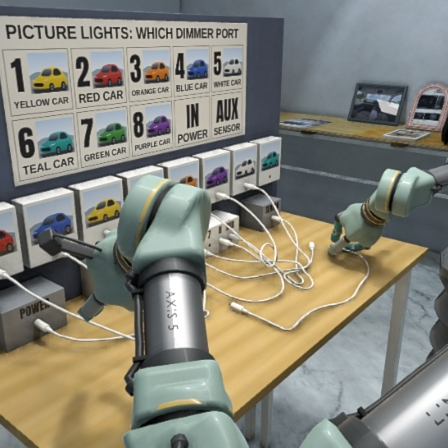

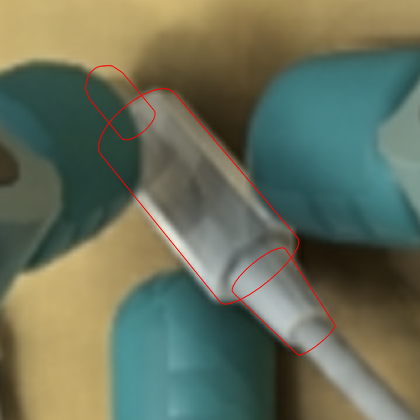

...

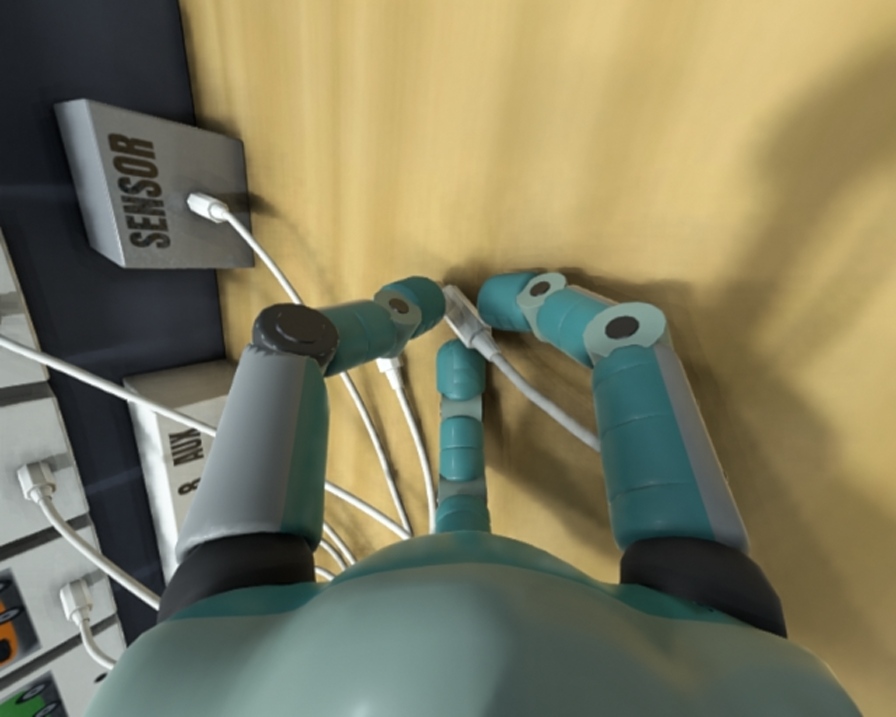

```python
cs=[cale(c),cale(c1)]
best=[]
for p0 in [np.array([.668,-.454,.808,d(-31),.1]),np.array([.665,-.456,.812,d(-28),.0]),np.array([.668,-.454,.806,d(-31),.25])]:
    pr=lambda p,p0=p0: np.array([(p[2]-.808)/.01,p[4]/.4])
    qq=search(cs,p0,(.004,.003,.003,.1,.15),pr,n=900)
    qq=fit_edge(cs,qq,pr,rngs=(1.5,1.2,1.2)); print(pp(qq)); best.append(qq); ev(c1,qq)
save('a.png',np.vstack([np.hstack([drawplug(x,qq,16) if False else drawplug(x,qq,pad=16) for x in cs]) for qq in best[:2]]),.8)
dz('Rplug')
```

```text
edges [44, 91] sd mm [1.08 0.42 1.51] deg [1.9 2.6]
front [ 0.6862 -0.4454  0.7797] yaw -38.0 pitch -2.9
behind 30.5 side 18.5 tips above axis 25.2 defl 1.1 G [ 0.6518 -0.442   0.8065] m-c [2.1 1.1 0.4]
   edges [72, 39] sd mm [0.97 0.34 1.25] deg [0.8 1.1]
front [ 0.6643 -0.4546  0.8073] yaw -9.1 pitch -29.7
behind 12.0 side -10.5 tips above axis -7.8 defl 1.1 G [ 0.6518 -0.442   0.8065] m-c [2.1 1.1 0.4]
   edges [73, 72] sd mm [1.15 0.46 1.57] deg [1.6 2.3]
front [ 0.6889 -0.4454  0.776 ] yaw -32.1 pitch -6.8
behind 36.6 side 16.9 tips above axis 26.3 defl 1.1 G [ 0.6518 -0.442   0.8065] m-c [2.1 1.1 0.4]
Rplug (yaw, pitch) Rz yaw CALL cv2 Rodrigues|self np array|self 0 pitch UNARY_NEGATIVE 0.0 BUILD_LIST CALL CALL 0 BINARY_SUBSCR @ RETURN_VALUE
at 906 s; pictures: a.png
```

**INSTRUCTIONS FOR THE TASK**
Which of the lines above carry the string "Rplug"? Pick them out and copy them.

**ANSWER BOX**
dz('Rplug')
Rplug (yaw, pitch) Rz yaw CALL cv2 Rodrigues|self np array|self 0 pitch UNARY_NEGATIVE 0.0 BUILD_LIST CALL CALL 0 BINARY_SUBSCR @ RETURN_VALUE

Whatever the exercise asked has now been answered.